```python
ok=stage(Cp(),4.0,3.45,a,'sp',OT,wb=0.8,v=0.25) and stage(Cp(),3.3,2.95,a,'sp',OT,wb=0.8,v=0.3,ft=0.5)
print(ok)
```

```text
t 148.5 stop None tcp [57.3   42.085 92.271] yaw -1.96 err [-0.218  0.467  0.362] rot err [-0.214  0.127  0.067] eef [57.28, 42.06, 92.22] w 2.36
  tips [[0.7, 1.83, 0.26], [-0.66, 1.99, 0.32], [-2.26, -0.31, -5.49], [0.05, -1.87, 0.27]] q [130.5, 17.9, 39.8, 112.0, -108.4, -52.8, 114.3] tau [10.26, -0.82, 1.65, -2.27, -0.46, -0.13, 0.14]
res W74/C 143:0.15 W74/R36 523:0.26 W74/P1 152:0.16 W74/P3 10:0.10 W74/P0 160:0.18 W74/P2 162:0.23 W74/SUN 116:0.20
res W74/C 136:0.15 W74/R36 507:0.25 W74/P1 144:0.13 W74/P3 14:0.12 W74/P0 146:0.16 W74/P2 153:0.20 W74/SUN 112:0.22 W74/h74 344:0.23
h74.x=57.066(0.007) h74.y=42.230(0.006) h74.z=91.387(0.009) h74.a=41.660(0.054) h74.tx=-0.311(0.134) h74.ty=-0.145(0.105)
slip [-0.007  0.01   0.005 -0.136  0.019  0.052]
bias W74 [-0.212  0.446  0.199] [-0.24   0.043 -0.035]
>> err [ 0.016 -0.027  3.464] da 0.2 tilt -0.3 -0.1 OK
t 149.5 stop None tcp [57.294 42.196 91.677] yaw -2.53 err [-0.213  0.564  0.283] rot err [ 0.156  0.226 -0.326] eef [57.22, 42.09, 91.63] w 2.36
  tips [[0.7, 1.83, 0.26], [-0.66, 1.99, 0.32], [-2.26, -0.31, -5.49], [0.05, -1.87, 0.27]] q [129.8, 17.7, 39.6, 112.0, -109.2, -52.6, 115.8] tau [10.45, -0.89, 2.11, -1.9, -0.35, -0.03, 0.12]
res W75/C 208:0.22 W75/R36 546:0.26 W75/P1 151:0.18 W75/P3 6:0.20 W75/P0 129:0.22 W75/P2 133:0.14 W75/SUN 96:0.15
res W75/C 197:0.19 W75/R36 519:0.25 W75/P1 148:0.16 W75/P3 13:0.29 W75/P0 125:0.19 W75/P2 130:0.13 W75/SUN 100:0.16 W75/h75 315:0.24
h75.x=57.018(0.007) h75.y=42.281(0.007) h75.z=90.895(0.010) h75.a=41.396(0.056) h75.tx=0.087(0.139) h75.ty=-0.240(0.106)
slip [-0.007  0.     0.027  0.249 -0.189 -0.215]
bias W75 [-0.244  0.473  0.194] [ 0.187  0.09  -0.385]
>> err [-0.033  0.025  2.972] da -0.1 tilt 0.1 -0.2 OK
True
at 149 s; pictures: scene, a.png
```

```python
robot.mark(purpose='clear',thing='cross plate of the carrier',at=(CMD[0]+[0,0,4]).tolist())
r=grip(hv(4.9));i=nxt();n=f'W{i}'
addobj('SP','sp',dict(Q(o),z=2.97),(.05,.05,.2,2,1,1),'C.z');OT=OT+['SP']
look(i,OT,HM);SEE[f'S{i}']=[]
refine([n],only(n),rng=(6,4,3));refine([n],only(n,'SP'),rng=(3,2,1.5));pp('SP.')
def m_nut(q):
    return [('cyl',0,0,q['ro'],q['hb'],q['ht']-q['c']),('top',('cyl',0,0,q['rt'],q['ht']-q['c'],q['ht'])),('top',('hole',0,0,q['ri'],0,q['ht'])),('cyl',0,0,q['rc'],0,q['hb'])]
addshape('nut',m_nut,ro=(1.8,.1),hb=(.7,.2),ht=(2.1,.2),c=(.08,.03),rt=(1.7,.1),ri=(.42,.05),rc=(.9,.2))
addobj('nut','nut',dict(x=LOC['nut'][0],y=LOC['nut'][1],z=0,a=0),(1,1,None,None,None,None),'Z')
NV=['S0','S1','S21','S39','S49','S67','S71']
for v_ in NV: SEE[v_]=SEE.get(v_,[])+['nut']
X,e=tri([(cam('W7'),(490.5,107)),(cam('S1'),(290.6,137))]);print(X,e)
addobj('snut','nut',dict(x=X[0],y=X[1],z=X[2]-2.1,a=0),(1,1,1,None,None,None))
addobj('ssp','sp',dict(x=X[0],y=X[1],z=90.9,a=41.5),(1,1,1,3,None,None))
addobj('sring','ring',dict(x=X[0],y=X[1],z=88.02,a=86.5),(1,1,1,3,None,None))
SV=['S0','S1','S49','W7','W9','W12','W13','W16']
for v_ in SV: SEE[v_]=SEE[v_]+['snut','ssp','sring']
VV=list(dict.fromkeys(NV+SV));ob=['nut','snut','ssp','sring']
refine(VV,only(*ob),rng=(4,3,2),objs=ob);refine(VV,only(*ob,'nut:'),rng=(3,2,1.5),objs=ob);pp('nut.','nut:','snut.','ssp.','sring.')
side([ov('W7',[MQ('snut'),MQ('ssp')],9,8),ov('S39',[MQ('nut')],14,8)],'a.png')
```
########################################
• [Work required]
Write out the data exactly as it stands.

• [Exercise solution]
```python
ok=stage(Cp(),4.0,3.45,a,'sp',OT,wb=0.8,v=0.25) and stage(Cp(),3.3,2.95,a,'sp',OT,wb=0.8,v=0.3,ft=0.5)
print(ok)
```

```text
t 148.5 stop None tcp [57.3   42.085 92.271] yaw -1.96 err [-0.218  0.467  0.362] rot err [-0.214  0.127  0.067] eef [57.28, 42.06, 92.22] w 2.36
  tips [[0.7, 1.83, 0.26], [-0.66, 1.99, 0.32], [-2.26, -0.31, -5.49], [0.05, -1.87, 0.27]] q [130.5, 17.9, 39.8, 112.0, -108.4, -52.8, 114.3] tau [10.26, -0.82, 1.65, -2.27, -0.46, -0.13, 0.14]
res W74/C 143:0.15 W74/R36 523:0.26 W74/P1 152:0.16 W74/P3 10:0.10 W74/P0 160:0.18 W74/P2 162:0.23 W74/SUN 116:0.20
res W74/C 136:0.15 W74/R36 507:0.25 W74/P1 144:0.13 W74/P3 14:0.12 W74/P0 146:0.16 W74/P2 153:0.20 W74/SUN 112:0.22 W74/h74 344:0.23
h74.x=57.066(0.007) h74.y=42.230(0.006) h74.z=91.387(0.009) h74.a=41.660(0.054) h74.tx=-0.311(0.134) h74.ty=-0.145(0.105)
slip [-0.007  0.01   0.005 -0.136  0.019  0.052]
bias W74 [-0.212  0.446  0.199] [-0.24   0.043 -0.035]
>> err [ 0.016 -0.027  3.464] da 0.2 tilt -0.3 -0.1 OK
t 149.5 stop None tcp [57.294 42.196 91.677] yaw -2.53 err [-0.213  0.564  0.283] rot err [ 0.156  0.226 -0.326] eef [57.22, 42.09, 91.63] w 2.36
  tips [[0.7, 1.83, 0.26], [-0.66, 1.99, 0.32], [-2.26, -0.31, -5.49], [0.05, -1.87, 0.27]] q [129.8, 17.7, 39.6, 112.0, -109.2, -52.6, 115.8] tau [10.45, -0.89, 2.11, -1.9, -0.35, -0.03, 0.12]
res W75/C 208:0.22 W75/R36 546:0.26 W75/P1 151:0.18 W75/P3 6:0.20 W75/P0 129:0.22 W75/P2 133:0.14 W75/SUN 96:0.15
res W75/C 197:0.19 W75/R36 519:0.25 W75/P1 148:0.16 W75/P3 13:0.29 W75/P0 125:0.19 W75/P2 130:0.13 W75/SUN 100:0.16 W75/h75 315:0.24
h75.x=57.018(0.007) h75.y=42.281(0.007) h75.z=90.895(0.010) h75.a=41.396(0.056) h75.tx=0.087(0.139) h75.ty=-0.240(0.106)
slip [-0.007  0.     0.027  0.249 -0.189 -0.215]
bias W75 [-0.244  0.473  0.194] [ 0.187  0.09  -0.385]
>> err [-0.033  0.025  2.972] da -0.1 tilt 0.1 -0.2 OK
True
at 149 s; pictures: scene, a.png
```

```python
robot.mark(purpose='clear',thing='cross plate of the carrier',at=(CMD[0]+[0,0,4]).tolist())
r=grip(hv(4.9));i=nxt();n=f'W{i}'
addobj('SP','sp',dict(Q(o),z=2.97),(.05,.05,.2,2,1,1),'C.z');OT=OT+['SP']
look(i,OT,HM);SEE[f'S{i}']=[]
refine([n],only(n),rng=(6,4,3));refine([n],only(n,'SP'),rng=(3,2,1.5));pp('SP.')
def m_nut(q):
    return [('cyl',0,0,q['ro'],q['hb'],q['ht']-q['c']),('top',('cyl',0,0,q['rt'],q['ht']-q['c'],q['ht'])),('top',('hole',0,0,q['ri'],0,q['ht'])),('cyl',0,0,q['rc'],0,q['hb'])]
addshape('nut',m_nut,ro=(1.8,.1),hb=(.7,.2),ht=(2.1,.2),c=(.08,.03),rt=(1.7,.1),ri=(.42,.05),rc=(.9,.2))
addobj('nut','nut',dict(x=LOC['nut'][0],y=LOC['nut'][1],z=0,a=0),(1,1,None,None,None,None),'Z')
NV=['S0','S1','S21','S39','S49','S67','S71']
for v_ in NV: SEE[v_]=SEE.get(v_,[])+['nut']
X,e=tri([(cam('W7'),(490.5,107)),(cam('S1'),(290.6,137))]);print(X,e)
addobj('snut','nut',dict(x=X[0],y=X[1],z=X[2]-2.1,a=0),(1,1,1,None,None,None))
addobj('ssp','sp',dict(x=X[0],y=X[1],z=90.9,a=41.5),(1,1,1,3,None,None))
addobj('sring','ring',dict(x=X[0],y=X[1],z=88.02,a=86.5),(1,1,1,3,None,None))
SV=['S0','S1','S49','W7','W9','W12','W13','W16']
for v_ in SV: SEE[v_]=SEE[v_]+['snut','ssp','sring']
VV=list(dict.fromkeys(NV+SV));ob=['nut','snut','ssp','sring']
refine(VV,only(*ob),rng=(4,3,2),objs=ob);refine(VV,only(*ob,'nut:'),rng=(3,2,1.5),objs=ob);pp('nut.','nut:','snut.','ssp.','sring.')
side([ov('W7',[MQ('snut'),MQ('ssp')],9,8),ov('S39',[MQ('nut')],14,8)],'a.png')
```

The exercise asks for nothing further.